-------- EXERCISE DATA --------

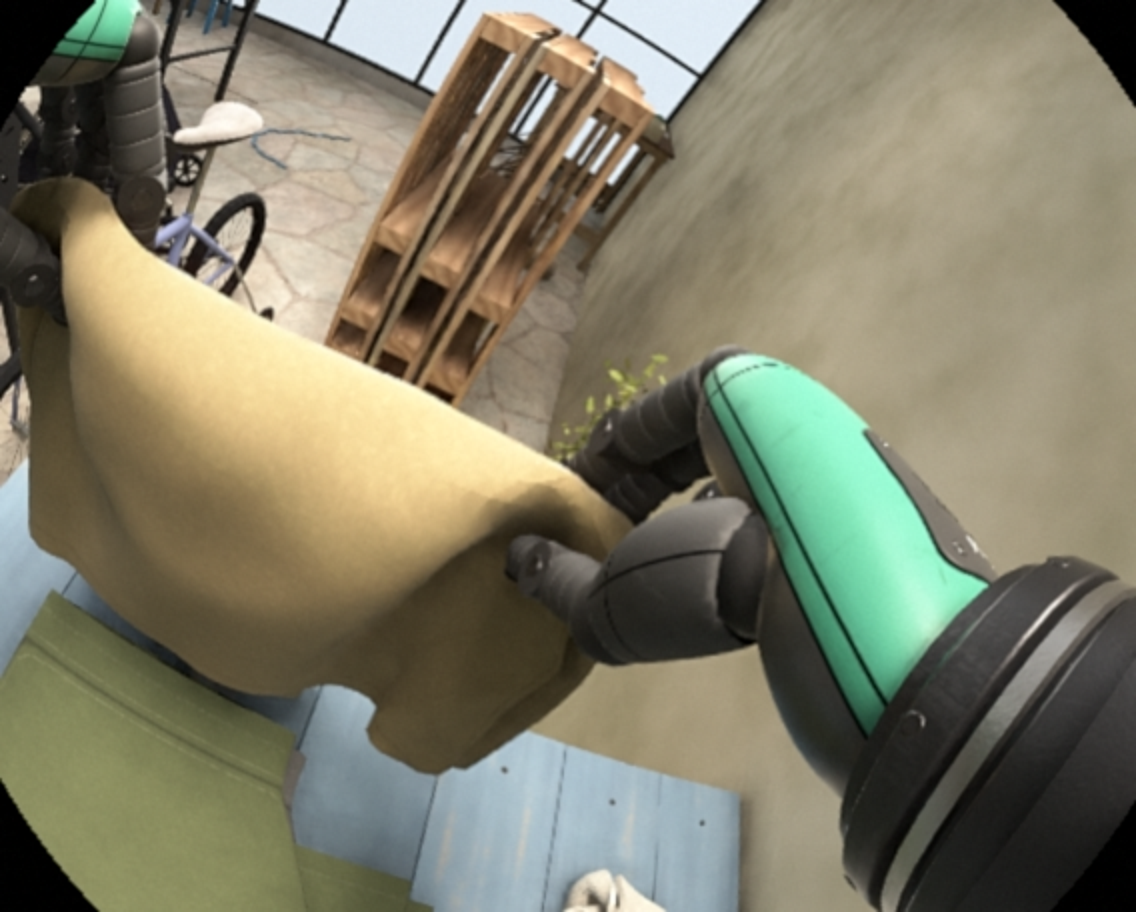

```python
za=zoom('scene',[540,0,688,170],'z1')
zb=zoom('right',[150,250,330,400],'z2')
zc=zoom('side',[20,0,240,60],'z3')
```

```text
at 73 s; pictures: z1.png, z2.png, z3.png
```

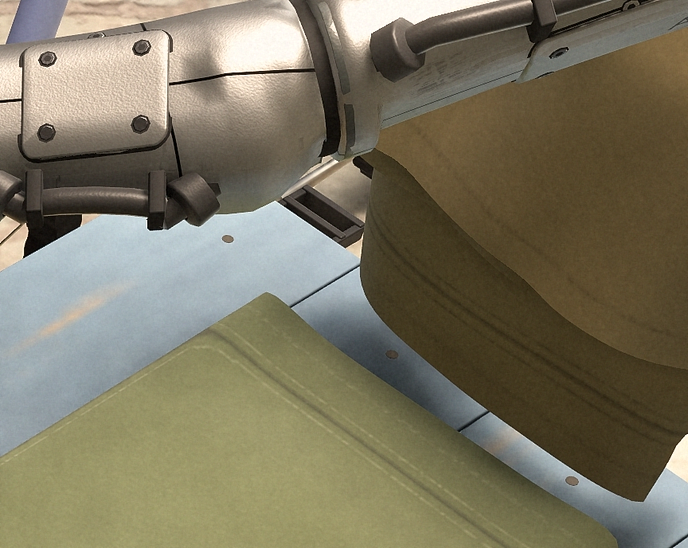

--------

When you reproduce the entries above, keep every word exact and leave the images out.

```python
za=zoom('scene',[540,0,688,170],'z1')
zb=zoom('right',[150,250,330,400],'z2')
zc=zoom('side',[20,0,240,60],'z3')
```

```text
at 73 s; pictures: z1.png, z2.png, z3.png
```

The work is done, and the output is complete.